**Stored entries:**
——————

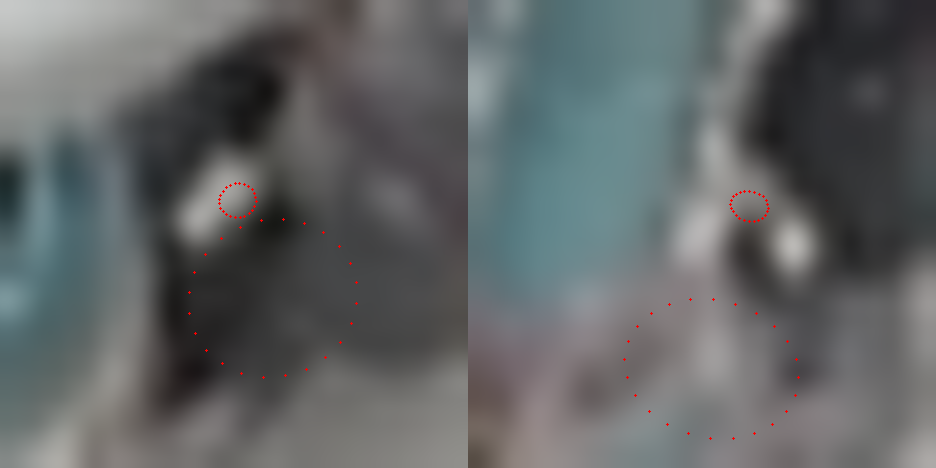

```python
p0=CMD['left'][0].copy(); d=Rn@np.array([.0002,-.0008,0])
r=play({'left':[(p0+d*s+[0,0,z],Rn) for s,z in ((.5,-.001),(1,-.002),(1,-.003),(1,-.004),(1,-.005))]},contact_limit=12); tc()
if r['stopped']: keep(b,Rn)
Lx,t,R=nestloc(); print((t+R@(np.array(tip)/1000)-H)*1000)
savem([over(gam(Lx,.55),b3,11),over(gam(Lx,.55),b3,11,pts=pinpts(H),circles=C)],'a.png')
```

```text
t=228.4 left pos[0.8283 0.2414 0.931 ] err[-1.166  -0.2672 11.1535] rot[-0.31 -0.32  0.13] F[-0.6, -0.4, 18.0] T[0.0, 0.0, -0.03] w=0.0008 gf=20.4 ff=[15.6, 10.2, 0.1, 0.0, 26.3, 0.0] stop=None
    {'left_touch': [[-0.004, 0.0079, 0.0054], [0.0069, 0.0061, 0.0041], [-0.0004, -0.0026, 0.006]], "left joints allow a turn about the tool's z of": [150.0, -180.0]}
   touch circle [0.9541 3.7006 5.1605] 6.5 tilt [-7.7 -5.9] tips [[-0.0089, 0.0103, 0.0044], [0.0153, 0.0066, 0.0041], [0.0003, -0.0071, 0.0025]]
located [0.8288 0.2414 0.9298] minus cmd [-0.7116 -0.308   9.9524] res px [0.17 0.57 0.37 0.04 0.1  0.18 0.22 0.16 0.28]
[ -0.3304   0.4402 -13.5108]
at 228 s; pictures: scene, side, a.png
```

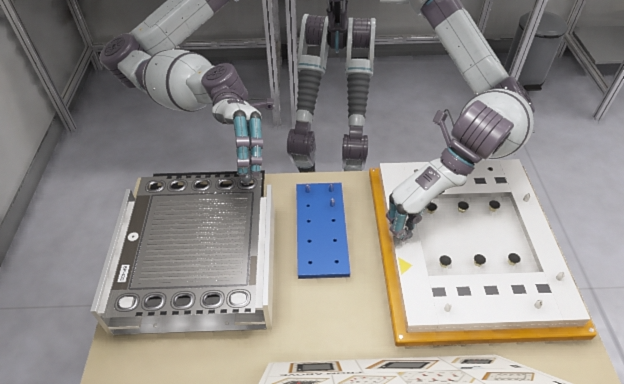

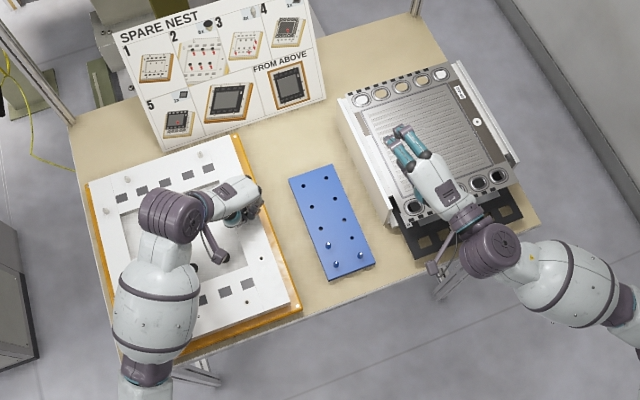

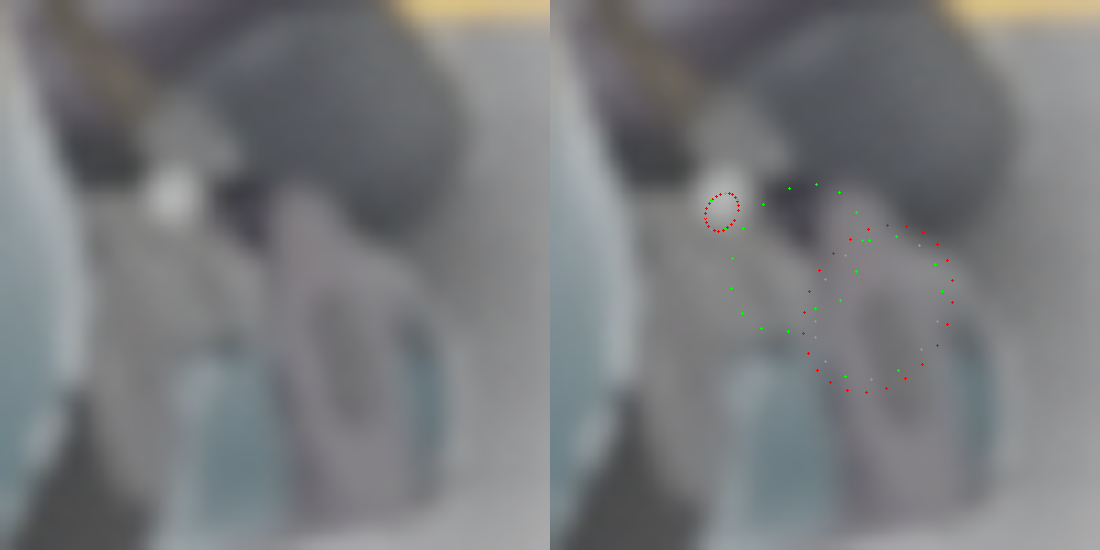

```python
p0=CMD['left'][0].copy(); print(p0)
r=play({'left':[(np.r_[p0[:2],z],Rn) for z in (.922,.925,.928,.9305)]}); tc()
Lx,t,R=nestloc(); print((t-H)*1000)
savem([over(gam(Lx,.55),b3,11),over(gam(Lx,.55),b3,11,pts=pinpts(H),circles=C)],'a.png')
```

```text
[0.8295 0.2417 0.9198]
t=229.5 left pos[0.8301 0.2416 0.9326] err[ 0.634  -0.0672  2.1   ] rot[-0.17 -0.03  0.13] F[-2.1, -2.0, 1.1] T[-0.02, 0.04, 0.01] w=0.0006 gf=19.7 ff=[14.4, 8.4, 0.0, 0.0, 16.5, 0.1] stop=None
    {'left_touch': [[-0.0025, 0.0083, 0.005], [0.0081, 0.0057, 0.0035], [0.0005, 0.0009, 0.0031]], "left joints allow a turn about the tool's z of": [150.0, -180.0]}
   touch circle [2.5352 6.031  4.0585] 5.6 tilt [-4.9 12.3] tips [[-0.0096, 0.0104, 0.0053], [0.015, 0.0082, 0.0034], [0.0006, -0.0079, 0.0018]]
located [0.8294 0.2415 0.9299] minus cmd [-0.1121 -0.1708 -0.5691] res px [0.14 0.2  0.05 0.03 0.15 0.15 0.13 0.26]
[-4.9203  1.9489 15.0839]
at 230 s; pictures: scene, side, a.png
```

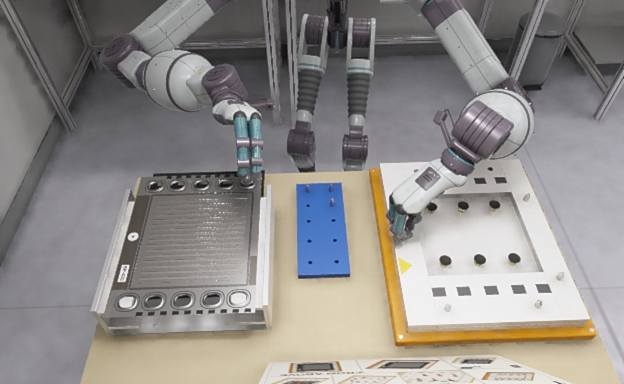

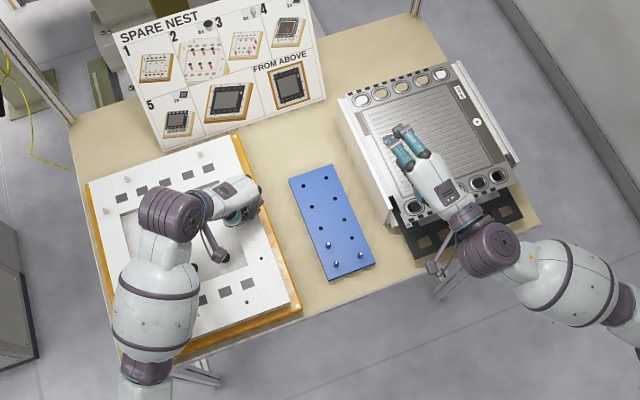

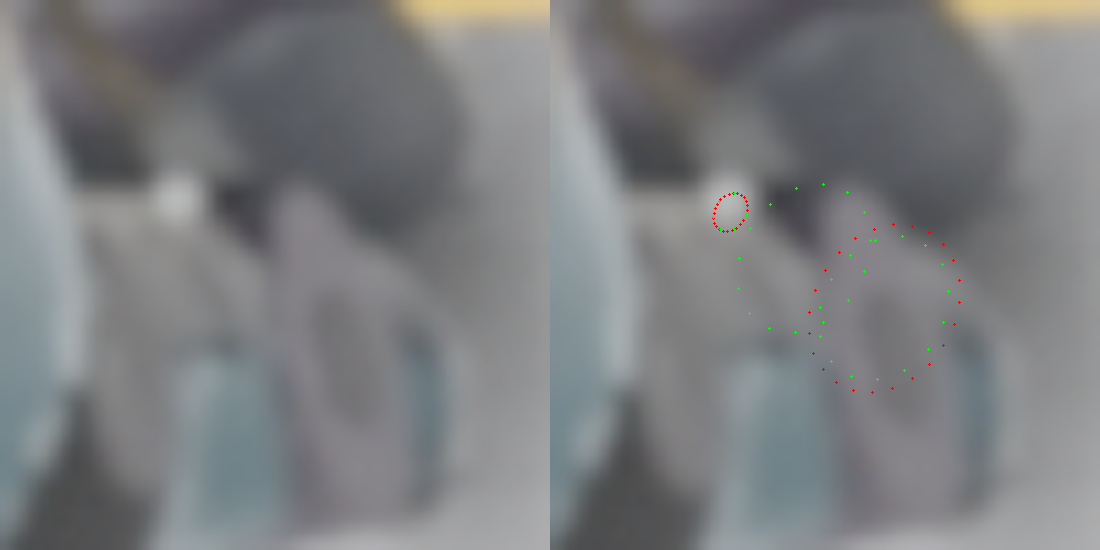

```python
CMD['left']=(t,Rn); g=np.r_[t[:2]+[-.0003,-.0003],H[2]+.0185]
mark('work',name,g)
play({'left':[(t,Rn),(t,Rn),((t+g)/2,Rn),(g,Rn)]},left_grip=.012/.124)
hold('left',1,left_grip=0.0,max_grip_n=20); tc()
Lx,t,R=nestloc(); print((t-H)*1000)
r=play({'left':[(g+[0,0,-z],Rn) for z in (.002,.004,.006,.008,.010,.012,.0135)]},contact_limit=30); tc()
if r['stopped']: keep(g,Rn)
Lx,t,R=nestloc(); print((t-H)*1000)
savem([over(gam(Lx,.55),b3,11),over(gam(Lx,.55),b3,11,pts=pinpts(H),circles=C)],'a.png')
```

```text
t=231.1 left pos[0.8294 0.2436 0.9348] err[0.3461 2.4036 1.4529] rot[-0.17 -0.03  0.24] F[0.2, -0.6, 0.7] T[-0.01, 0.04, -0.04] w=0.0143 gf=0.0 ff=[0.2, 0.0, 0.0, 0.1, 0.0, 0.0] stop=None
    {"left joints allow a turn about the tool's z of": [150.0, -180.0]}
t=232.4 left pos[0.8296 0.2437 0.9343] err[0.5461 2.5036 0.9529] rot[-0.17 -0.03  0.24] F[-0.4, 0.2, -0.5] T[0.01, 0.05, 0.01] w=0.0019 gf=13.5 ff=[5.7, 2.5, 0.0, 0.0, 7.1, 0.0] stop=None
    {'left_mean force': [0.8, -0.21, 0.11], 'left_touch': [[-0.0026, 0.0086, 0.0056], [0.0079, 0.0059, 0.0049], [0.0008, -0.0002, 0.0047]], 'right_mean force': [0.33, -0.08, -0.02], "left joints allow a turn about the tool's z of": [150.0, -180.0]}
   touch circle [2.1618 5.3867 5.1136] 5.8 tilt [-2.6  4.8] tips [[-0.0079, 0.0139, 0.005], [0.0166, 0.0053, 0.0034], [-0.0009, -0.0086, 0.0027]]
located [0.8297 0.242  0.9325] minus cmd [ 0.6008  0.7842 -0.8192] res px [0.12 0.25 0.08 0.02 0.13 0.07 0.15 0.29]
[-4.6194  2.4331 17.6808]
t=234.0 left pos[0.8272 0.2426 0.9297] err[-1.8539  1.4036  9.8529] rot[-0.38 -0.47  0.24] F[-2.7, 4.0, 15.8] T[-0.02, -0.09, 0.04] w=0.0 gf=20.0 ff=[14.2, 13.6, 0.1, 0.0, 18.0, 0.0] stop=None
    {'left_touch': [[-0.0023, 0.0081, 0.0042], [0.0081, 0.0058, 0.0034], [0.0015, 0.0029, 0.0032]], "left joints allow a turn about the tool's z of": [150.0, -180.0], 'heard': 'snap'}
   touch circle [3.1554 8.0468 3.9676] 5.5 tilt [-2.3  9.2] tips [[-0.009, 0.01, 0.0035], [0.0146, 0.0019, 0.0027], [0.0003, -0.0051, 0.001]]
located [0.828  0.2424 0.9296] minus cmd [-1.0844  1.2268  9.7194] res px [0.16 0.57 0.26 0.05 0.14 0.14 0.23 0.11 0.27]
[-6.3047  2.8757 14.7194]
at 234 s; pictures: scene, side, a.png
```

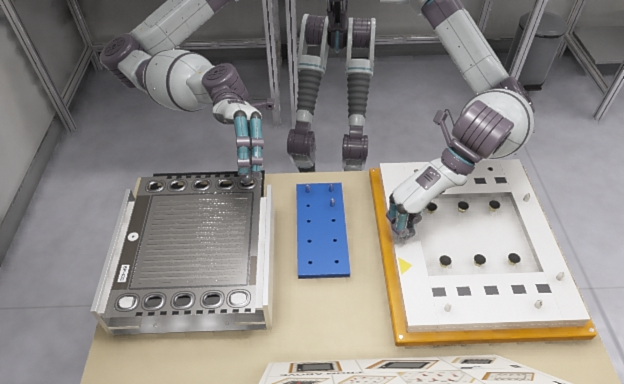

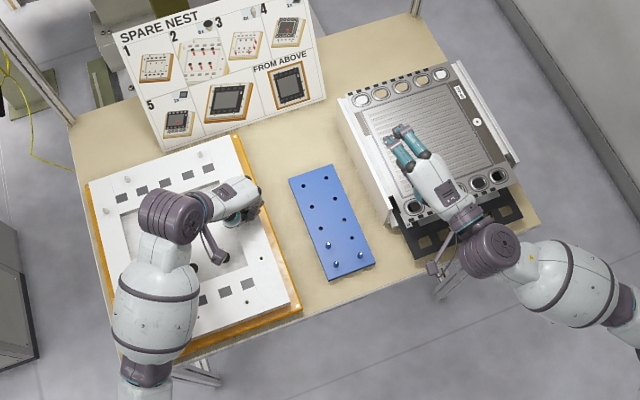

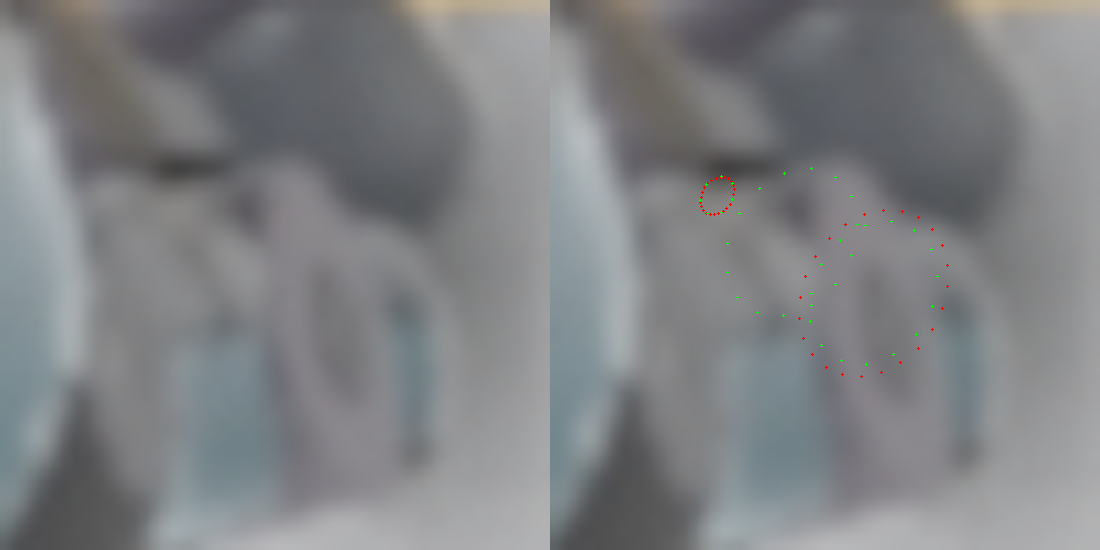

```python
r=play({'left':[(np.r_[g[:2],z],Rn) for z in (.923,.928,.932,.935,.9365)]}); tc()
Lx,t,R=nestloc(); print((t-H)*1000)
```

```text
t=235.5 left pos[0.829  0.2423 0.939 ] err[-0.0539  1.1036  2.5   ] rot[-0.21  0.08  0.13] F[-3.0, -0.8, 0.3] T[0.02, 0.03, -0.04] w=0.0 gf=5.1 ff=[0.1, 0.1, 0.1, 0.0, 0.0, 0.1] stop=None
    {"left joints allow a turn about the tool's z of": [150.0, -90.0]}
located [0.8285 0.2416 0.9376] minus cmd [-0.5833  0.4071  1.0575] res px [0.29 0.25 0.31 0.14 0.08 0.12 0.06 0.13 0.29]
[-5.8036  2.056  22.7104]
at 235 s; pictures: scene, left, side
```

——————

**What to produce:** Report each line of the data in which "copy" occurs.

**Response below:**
p0=CMD['left'][0].copy(); d=Rn@np.array([.0002,-.0008,0])
p0=CMD['left'][0].copy(); print(p0)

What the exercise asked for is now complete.